Vaz moved out of Goa at the age of 18 in early 1930s to pursue his English studies at the university level. As a young college student he admired the country's foremost leaders, Mahatma Gandhi and Pandit Jawaharlal Nehru. He was one of the thousands gathered at the Belgaum Congress Session of 1924. After Mahatma Gandhi's Assassination in 1948, Vaz visited Sabarmati Ashram at Ahmedabad and Sevagram near Nagpur. He also visited Nehru when he was imprisoned by the British rulers at the fort in Ahmednagar during India's freedom struggle.

===Writing===
Vaz first co-authored and edited the book titled "Yoga Today" with Dr.
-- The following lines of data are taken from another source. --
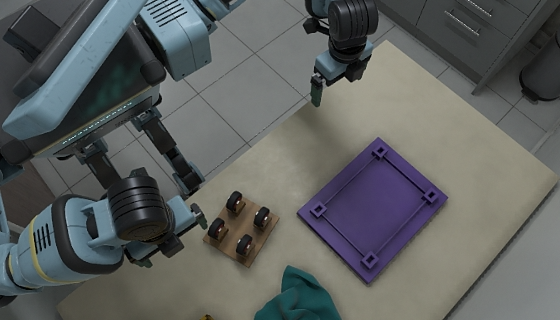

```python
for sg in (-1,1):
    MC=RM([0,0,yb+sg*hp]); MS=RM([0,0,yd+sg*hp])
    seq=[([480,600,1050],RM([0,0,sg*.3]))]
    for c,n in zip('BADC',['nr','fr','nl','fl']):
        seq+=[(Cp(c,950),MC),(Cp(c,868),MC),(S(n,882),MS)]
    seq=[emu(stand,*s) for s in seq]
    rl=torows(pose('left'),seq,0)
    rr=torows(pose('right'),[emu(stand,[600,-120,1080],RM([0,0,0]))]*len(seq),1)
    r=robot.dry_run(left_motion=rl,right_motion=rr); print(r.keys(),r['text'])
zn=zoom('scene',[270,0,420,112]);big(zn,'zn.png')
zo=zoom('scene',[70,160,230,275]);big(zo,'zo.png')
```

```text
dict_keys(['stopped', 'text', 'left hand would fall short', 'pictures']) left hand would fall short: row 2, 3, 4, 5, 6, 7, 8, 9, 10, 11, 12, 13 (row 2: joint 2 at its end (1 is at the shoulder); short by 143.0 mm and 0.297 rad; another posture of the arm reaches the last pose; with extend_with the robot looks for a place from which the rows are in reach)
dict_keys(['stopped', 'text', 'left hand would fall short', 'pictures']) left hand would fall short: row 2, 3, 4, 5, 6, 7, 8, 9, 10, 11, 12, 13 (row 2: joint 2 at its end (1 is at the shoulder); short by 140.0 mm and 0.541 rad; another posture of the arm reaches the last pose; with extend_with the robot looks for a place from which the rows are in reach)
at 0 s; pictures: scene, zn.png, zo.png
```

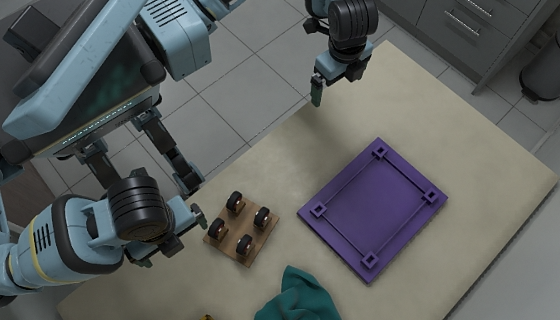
Jayadeva Yogendra of The Yoga Institute that was published in 1971. His next book was an adaption of classical yoga to christian spirituality titled "Maranatha Oriental Methods of Prayer and Meditation" which was first issued in 1990 by St. Pauls, Bandra, Bombay, and later in August 1994 by St. Pauls, Homebush, New South Wales, Australia. Three years later he published "Profiles of Eminent Goans, Past and Present" in 1997, a reprint version was released posthumously in the year 2016.

Vaz was also featured in a number of publications like Role of Religions in National Integration (1984), Your Health (1973), Dilip (1977), Religions and Man (1981), and Journal of Dharma (1982).

===Religious work===
Over the years Vaz conducted various courses in India, Italy, Germany and Portugal to showcase "conscious controlled breathing with a righteous inspiration can lead to a close affinity with God". For a period of ten years, from 1975 to 1985, he was involved in encouraging inter-religious understanding in Bombay and somewhere else in assistance with Rev. Aelred Pereira S.J. and Rev. Albert Nambiaparambil C.M.I.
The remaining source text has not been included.